Cuando se comenzó a publicar sobre el brote de AH1N1 en el país, la respuesta oficial fue que no existían mayores motivos para alarmarse.
Las vacunas se aplicaron conforme al protocolo internacional, en diciembre del 2015, y no había necesidad de traer más. Todo, absolutamente todo, según Salud, estaba bajo control gracias a la oportuna y eficiente respuesta de las autoridades nacionales.
Sin embargo, la prensa documentó que no se trataba de casos aislados y que la situación era más grave de lo que oficialmente se decía. Entonces, ante la evidencia, aunque a cuentagotas, se develaron cifras.
Primero, la de los fallecidos en la Sierra centro y luego las que permitieron entender de que se trataba de un fenómeno nacional.

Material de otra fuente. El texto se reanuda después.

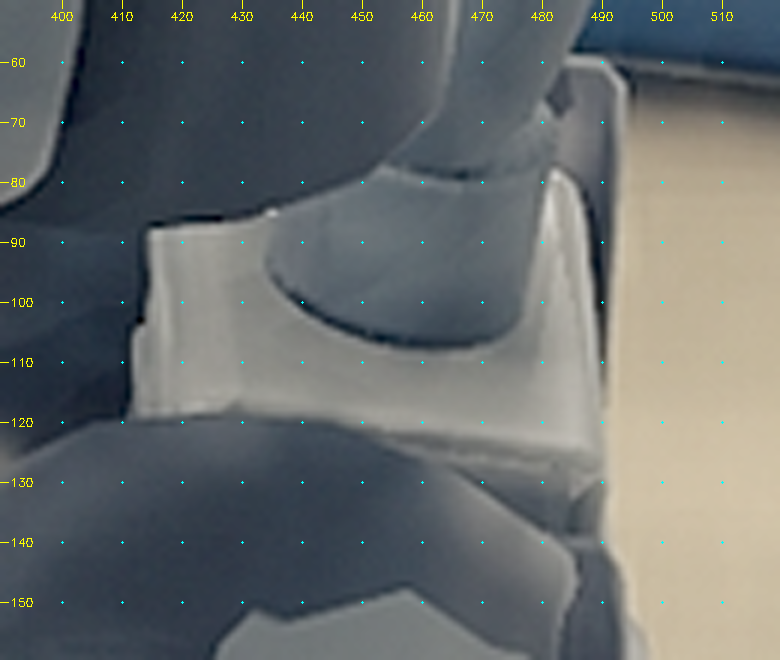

Hasta ahora suman 39 fallecidos y hay 338 casos positivos, con mayor incidencia en la provincia de Pichincha. Al menos unas 50 personas estuvieron en Terapia Intensiva, solamente en Quito.

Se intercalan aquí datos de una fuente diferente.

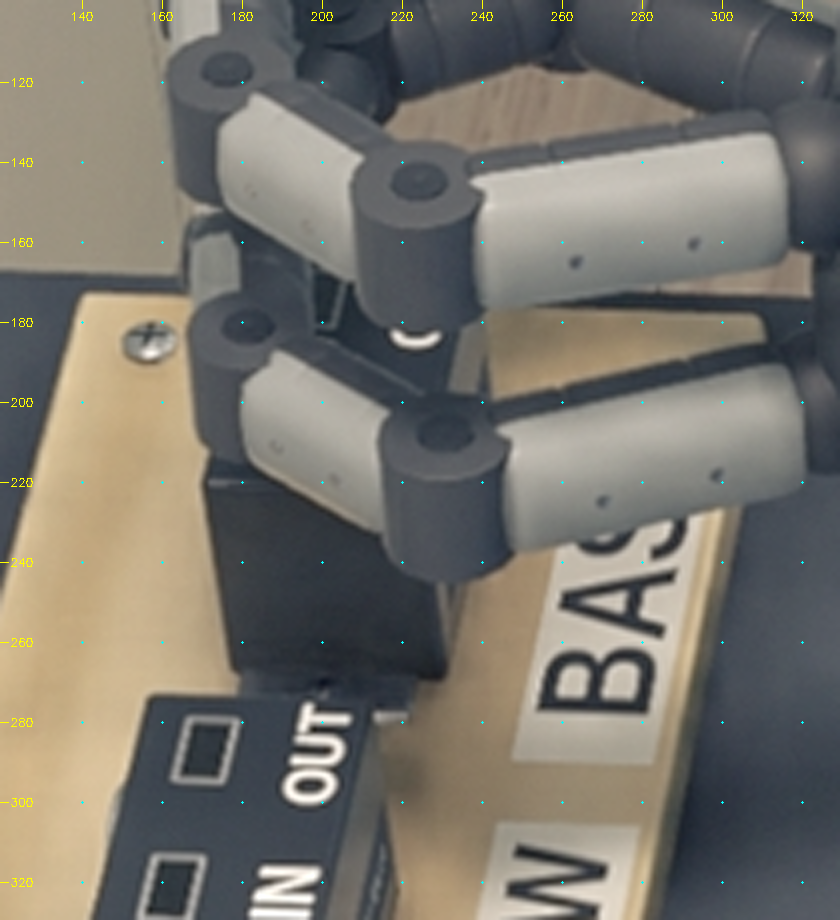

Resultó que el problema era de tal consideración que las mismas autoridades nacionales dispusieron la adquisición de un lote de 300 000 vacunas para las zonas más vulnerables, luego del terremoto y sus réplicas, y para los grupos poblacionales más vulnerables, como niños menores de cinco años, adultos mayores y embarazadas.
Esto se convirtió en fundamental, como parte de una estrategia integral para evitar una mayor propagación del virus y más muertes.
¿Qué sentido tenía entonces decir que todo estaba bajo control? Germán Caicedo da una pista en su ensayo ‘El lado obscuro de la comunicación gubernamental’.
Él dice que una de esas estrategias oscuras es la mentira y el silencio. Sirven para evitar “hasta donde se pueda” el despegue de algún escándalo que merme la imagen del funcionario a cargo o de un Gobierno.
Además, dan tiempo a los departamentos de comunicación para idear una estrategia que minimice el impacto. Esto podría tener sentido si se tratara de escándalos políticos, pero no en materia de salud. Hay vidas en juego.